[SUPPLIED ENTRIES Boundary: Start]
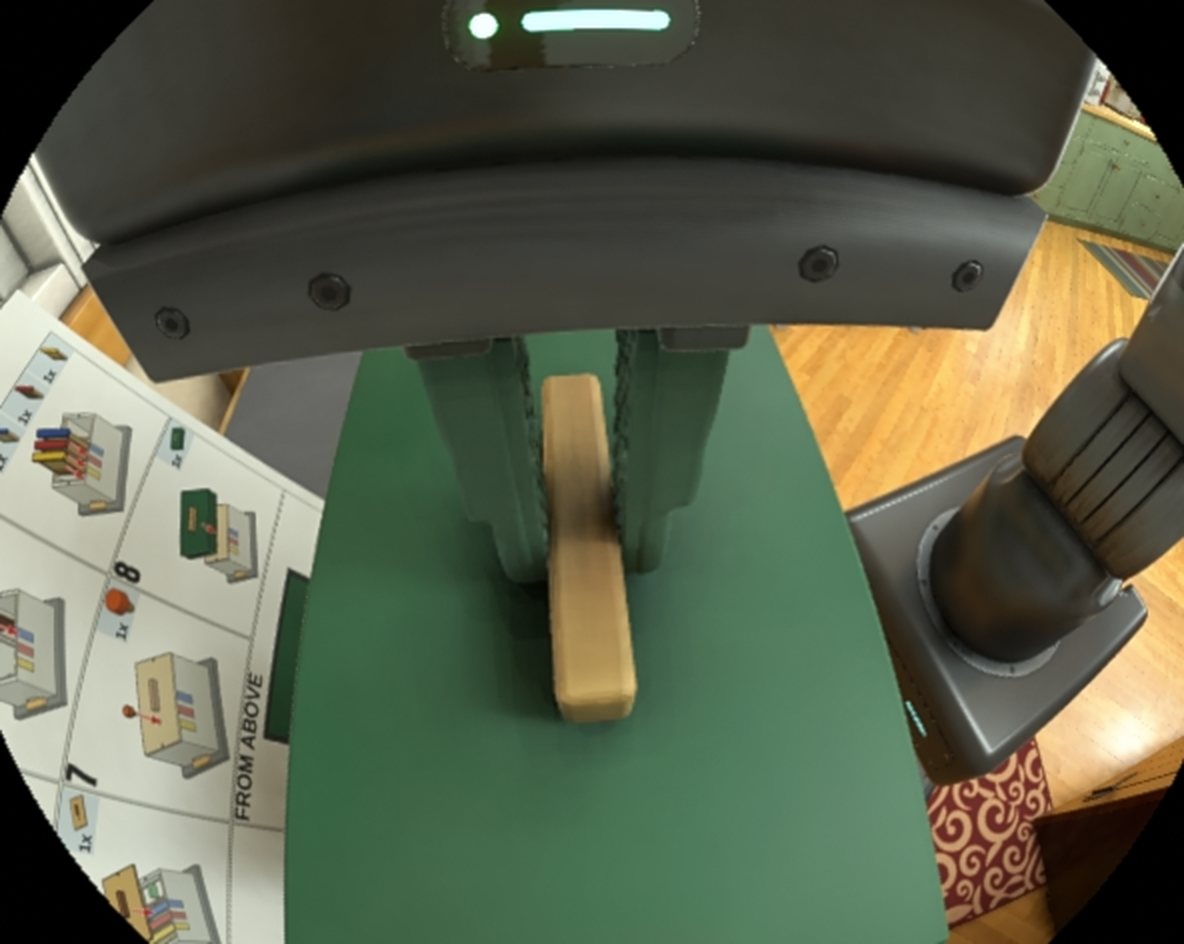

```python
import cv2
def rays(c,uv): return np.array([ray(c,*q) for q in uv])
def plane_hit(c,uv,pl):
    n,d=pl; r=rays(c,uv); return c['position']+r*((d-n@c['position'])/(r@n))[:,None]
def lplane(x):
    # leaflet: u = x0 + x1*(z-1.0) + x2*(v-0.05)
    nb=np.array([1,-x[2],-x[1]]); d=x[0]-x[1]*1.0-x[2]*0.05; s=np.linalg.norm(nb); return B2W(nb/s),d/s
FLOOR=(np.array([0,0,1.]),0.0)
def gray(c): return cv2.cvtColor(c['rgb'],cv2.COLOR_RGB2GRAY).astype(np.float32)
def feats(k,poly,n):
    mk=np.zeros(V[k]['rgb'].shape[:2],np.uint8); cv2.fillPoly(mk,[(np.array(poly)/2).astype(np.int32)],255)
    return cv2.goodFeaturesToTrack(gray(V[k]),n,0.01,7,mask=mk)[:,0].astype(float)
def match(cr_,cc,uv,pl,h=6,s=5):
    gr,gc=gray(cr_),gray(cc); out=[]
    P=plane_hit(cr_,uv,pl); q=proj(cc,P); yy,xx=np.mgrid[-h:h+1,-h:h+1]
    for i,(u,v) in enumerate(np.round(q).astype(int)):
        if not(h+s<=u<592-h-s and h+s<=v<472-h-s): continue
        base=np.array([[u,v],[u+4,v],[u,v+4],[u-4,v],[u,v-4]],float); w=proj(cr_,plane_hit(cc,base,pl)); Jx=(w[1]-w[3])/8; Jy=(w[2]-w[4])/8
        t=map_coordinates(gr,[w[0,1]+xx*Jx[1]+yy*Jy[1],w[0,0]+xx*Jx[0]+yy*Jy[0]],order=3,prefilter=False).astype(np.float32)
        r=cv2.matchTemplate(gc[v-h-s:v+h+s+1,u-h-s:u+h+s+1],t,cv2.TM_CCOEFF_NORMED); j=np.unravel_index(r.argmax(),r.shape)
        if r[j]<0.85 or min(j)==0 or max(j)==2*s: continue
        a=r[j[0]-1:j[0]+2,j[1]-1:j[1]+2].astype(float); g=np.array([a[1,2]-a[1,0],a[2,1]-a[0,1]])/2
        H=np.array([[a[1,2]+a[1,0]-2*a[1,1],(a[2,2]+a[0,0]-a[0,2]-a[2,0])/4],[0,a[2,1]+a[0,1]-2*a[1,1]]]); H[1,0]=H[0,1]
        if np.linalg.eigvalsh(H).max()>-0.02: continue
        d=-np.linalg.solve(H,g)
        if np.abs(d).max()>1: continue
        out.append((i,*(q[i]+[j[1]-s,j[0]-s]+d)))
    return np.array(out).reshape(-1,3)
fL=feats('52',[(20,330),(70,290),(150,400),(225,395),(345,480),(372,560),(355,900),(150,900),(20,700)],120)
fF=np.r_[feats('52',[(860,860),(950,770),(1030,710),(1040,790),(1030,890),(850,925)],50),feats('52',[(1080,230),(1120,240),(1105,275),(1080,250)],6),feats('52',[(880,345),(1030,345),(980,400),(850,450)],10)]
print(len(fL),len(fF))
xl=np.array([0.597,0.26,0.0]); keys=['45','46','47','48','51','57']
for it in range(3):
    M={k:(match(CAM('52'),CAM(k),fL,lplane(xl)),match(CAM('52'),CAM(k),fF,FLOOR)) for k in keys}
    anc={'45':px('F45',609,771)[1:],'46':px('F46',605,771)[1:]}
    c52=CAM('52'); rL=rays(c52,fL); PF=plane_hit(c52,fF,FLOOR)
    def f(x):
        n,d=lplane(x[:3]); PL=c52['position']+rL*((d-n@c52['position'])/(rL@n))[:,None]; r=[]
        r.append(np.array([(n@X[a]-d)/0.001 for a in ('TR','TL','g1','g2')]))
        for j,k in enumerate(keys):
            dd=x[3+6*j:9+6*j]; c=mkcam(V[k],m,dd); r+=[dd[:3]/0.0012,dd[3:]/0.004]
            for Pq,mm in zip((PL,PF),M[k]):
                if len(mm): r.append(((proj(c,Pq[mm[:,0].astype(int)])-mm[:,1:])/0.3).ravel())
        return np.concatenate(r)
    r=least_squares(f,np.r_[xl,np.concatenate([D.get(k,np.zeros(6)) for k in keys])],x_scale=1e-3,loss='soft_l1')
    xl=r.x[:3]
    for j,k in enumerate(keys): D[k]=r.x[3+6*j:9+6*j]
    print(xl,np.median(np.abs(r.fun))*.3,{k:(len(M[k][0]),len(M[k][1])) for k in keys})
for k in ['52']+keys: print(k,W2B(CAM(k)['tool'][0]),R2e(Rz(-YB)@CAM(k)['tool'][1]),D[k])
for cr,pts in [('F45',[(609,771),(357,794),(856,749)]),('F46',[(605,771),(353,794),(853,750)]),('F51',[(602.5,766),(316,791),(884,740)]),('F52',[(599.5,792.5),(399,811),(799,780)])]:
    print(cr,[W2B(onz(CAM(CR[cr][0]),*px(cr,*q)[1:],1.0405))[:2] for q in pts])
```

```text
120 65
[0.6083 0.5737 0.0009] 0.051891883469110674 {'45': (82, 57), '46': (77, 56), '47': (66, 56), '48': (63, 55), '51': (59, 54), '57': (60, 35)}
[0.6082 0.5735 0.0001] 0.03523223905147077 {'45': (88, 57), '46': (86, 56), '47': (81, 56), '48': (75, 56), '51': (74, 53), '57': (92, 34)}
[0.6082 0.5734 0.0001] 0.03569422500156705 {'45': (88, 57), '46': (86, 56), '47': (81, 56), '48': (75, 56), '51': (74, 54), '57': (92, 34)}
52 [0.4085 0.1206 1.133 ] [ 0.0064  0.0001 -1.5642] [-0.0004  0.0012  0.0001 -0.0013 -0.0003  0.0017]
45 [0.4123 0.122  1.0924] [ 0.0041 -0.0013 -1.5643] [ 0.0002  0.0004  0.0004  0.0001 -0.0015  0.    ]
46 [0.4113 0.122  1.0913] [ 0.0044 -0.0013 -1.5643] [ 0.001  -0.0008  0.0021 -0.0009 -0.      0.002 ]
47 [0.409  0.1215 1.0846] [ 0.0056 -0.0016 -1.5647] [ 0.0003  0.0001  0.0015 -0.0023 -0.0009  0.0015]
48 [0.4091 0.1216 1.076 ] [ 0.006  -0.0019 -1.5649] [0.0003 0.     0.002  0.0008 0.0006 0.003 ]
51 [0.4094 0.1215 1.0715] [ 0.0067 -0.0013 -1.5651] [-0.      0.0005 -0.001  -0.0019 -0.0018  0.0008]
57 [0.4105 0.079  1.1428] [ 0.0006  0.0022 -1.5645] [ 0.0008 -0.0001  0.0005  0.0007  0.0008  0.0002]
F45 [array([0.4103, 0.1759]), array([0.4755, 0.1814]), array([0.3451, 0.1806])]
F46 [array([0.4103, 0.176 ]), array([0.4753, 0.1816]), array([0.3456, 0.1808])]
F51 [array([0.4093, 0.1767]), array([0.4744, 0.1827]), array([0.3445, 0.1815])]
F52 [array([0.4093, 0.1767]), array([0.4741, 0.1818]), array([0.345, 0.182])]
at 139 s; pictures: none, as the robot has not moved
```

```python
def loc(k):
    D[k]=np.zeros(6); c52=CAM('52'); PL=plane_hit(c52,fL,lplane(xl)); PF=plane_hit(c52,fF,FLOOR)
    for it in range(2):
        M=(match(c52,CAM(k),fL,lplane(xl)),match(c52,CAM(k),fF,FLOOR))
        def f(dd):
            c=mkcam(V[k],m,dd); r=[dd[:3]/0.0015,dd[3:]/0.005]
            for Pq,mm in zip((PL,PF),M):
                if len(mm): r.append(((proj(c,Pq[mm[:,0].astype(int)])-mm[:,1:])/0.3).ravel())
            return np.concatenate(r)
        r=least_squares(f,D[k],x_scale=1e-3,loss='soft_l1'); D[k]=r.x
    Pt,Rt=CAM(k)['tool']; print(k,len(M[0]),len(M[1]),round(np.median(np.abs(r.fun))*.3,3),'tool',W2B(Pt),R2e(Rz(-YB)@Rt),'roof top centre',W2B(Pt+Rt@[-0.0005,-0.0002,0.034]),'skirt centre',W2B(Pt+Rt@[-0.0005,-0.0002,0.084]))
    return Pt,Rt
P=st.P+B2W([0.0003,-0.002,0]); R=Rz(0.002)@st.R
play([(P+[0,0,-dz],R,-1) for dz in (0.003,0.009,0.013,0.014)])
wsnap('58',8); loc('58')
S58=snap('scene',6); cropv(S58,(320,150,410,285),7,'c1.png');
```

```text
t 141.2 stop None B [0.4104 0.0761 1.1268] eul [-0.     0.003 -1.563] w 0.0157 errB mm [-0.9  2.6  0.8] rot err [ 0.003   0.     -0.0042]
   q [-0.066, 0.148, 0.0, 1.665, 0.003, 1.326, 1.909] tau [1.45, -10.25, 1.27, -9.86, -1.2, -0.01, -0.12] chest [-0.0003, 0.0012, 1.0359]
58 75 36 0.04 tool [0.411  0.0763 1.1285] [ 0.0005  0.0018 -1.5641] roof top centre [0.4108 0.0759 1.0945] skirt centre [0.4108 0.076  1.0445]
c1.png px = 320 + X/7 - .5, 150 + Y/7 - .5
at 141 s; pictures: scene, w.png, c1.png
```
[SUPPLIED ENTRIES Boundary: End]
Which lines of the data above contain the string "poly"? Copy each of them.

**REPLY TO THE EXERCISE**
def feats(k,poly,n):
    mk=np.zeros(V[k]['rgb'].shape[:2],np.uint8); cv2.fillPoly(mk,[(np.array(poly)/2).astype(np.int32)],255)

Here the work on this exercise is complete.